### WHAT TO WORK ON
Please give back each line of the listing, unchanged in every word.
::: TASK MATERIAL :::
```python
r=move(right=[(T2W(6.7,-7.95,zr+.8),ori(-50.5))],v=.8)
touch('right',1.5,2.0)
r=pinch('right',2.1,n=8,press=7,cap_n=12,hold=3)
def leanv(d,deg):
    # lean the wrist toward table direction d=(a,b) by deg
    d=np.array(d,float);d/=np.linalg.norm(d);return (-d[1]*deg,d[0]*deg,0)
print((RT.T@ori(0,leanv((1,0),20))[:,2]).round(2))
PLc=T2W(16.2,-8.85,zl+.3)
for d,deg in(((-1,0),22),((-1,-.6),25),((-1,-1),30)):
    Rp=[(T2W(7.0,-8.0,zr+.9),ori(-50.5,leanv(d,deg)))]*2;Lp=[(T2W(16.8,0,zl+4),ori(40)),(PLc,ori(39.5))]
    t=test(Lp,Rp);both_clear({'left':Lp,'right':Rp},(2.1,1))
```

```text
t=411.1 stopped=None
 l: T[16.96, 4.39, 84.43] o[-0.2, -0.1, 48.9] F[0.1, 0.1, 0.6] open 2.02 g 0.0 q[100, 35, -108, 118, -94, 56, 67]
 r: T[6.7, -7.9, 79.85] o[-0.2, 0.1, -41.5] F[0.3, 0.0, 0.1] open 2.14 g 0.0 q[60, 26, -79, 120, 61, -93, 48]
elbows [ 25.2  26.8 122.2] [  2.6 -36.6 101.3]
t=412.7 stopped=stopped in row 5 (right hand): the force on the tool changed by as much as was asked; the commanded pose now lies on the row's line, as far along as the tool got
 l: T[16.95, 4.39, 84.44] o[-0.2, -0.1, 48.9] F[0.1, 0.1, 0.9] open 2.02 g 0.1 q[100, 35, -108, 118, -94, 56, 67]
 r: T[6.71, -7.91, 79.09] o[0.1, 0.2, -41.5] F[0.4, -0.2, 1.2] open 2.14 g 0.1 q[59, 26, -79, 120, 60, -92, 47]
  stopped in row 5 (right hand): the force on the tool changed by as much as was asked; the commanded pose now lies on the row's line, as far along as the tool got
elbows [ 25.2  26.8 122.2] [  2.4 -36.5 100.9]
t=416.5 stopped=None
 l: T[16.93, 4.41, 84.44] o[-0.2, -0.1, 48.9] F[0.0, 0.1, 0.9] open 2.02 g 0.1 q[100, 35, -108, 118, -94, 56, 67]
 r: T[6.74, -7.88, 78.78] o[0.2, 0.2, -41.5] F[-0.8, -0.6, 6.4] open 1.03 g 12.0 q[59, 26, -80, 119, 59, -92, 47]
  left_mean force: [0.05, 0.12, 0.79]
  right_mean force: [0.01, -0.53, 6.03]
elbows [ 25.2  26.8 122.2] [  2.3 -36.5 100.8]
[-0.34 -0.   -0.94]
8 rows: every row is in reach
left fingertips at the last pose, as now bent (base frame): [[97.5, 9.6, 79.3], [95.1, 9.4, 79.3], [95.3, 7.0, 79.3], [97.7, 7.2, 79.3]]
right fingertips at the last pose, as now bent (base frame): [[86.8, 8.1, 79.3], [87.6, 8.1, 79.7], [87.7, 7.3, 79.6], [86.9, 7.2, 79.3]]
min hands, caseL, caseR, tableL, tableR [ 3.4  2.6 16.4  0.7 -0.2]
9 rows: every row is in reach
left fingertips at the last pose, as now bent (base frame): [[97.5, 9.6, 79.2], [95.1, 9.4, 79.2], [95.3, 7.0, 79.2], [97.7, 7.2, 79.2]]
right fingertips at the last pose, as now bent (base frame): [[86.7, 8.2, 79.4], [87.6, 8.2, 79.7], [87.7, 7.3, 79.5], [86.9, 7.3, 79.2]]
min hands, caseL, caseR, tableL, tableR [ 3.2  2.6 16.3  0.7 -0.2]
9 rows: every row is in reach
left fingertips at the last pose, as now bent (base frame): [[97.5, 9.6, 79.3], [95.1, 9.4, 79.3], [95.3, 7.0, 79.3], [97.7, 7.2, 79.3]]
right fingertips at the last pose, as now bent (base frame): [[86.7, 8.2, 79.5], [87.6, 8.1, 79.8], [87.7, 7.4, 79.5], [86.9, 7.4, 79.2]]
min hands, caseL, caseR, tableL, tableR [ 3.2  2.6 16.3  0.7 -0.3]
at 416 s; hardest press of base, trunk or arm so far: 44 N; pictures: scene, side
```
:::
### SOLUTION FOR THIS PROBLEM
```python
r=move(right=[(T2W(6.7,-7.95,zr+.8),ori(-50.5))],v=.8)
touch('right',1.5,2.0)
r=pinch('right',2.1,n=8,press=7,cap_n=12,hold=3)
def leanv(d,deg):
    # lean the wrist toward table direction d=(a,b) by deg
    d=np.array(d,float);d/=np.linalg.norm(d);return (-d[1]*deg,d[0]*deg,0)
print((RT.T@ori(0,leanv((1,0),20))[:,2]).round(2))
PLc=T2W(16.2,-8.85,zl+.3)
for d,deg in(((-1,0),22),((-1,-.6),25),((-1,-1),30)):
    Rp=[(T2W(7.0,-8.0,zr+.9),ori(-50.5,leanv(d,deg)))]*2;Lp=[(T2W(16.8,0,zl+4),ori(40)),(PLc,ori(39.5))]
    t=test(Lp,Rp);both_clear({'left':Lp,'right':Rp},(2.1,1))
```

```text
t=411.1 stopped=None
 l: T[16.96, 4.39, 84.43] o[-0.2, -0.1, 48.9] F[0.1, 0.1, 0.6] open 2.02 g 0.0 q[100, 35, -108, 118, -94, 56, 67]
 r: T[6.7, -7.9, 79.85] o[-0.2, 0.1, -41.5] F[0.3, 0.0, 0.1] open 2.14 g 0.0 q[60, 26, -79, 120, 61, -93, 48]
elbows [ 25.2  26.8 122.2] [  2.6 -36.6 101.3]
t=412.7 stopped=stopped in row 5 (right hand): the force on the tool changed by as much as was asked; the commanded pose now lies on the row's line, as far along as the tool got
 l: T[16.95, 4.39, 84.44] o[-0.2, -0.1, 48.9] F[0.1, 0.1, 0.9] open 2.02 g 0.1 q[100, 35, -108, 118, -94, 56, 67]
 r: T[6.71, -7.91, 79.09] o[0.1, 0.2, -41.5] F[0.4, -0.2, 1.2] open 2.14 g 0.1 q[59, 26, -79, 120, 60, -92, 47]
  stopped in row 5 (right hand): the force on the tool changed by as much as was asked; the commanded pose now lies on the row's line, as far along as the tool got
elbows [ 25.2  26.8 122.2] [  2.4 -36.5 100.9]
t=416.5 stopped=None
 l: T[16.93, 4.41, 84.44] o[-0.2, -0.1, 48.9] F[0.0, 0.1, 0.9] open 2.02 g 0.1 q[100, 35, -108, 118, -94, 56, 67]
 r: T[6.74, -7.88, 78.78] o[0.2, 0.2, -41.5] F[-0.8, -0.6, 6.4] open 1.03 g 12.0 q[59, 26, -80, 119, 59, -92, 47]
  left_mean force: [0.05, 0.12, 0.79]
  right_mean force: [0.01, -0.53, 6.03]
elbows [ 25.2  26.8 122.2] [  2.3 -36.5 100.8]
[-0.34 -0.   -0.94]
8 rows: every row is in reach
left fingertips at the last pose, as now bent (base frame): [[97.5, 9.6, 79.3], [95.1, 9.4, 79.3], [95.3, 7.0, 79.3], [97.7, 7.2, 79.3]]
right fingertips at the last pose, as now bent (base frame): [[86.8, 8.1, 79.3], [87.6, 8.1, 79.7], [87.7, 7.3, 79.6], [86.9, 7.2, 79.3]]
min hands, caseL, caseR, tableL, tableR [ 3.4  2.6 16.4  0.7 -0.2]
9 rows: every row is in reach
left fingertips at the last pose, as now bent (base frame): [[97.5, 9.6, 79.2], [95.1, 9.4, 79.2], [95.3, 7.0, 79.2], [97.7, 7.2, 79.2]]
right fingertips at the last pose, as now bent (base frame): [[86.7, 8.2, 79.4], [87.6, 8.2, 79.7], [87.7, 7.3, 79.5], [86.9, 7.3, 79.2]]
min hands, caseL, caseR, tableL, tableR [ 3.2  2.6 16.3  0.7 -0.2]
9 rows: every row is in reach
left fingertips at the last pose, as now bent (base frame): [[97.5, 9.6, 79.3], [95.1, 9.4, 79.3], [95.3, 7.0, 79.3], [97.7, 7.2, 79.3]]
right fingertips at the last pose, as now bent (base frame): [[86.7, 8.2, 79.5], [87.6, 8.1, 79.8], [87.7, 7.4, 79.5], [86.9, 7.4, 79.2]]
min hands, caseL, caseR, tableL, tableR [ 3.2  2.6 16.3  0.7 -0.3]
at 416 s; hardest press of base, trunk or arm so far: 44 N; pictures: scene, side
```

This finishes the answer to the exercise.